Soap was our major problem, and it took me many hours of experimenting with one of the chemists in the hospital laboratory, before we hit on a formula for shaving soap. But in spite of all these difficulties we had a great success. People flocked to “Simpson’s of Siam”, as they called it, for their early-morning shave and fortnightly haircut.
Soon we had a staff of 41 barbers, trainees and latherers to deal with 12,000 customers.
“Simpson’s of Siam” became a centre of camp news and views. We were put under contract to the Camp Theatre as wig makers and make up experts; we took our fee in fruit. I used to make the wigs myself out of old Scotch sporrans, cow’s tails and even bits of string.
“Simpson’s of Siam” ran most successfully for 2 years under its roof of trees. During that time we made 11,000 Thai dollars for the camp welfare fund and the sick. We also gave free service to the hospital.

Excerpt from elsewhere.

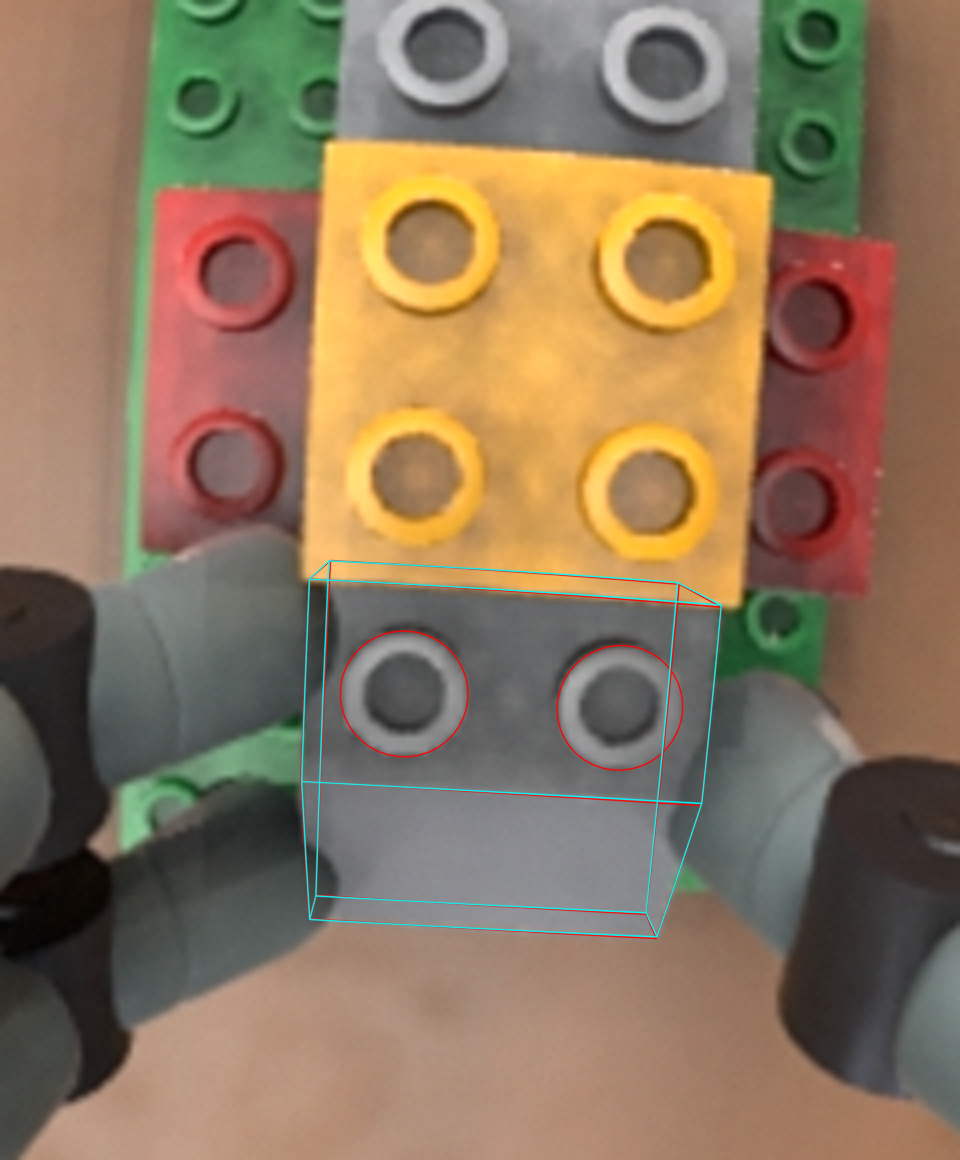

In March 1945 we had to close since the camp was being evacuated. The Allies were on their way to us and the Japs wanted every available man up the line on repair work. I was detailed in charge of a party and said goodbye to those first day “Sweeney’s” who had helped me turn an idea into reality.
Notes:-
The story was copied from the original typed document found in the possessions of the parents of Linda-Lee Nicholls the great niece of William Amhurst Taylor.
William was born on the 27th October 1909 and died in 1984 aged 74; his death was registered in June1984 in Basingstoke, Hampshire, England. He is believed to be buried in the cemetery in Basingstoke.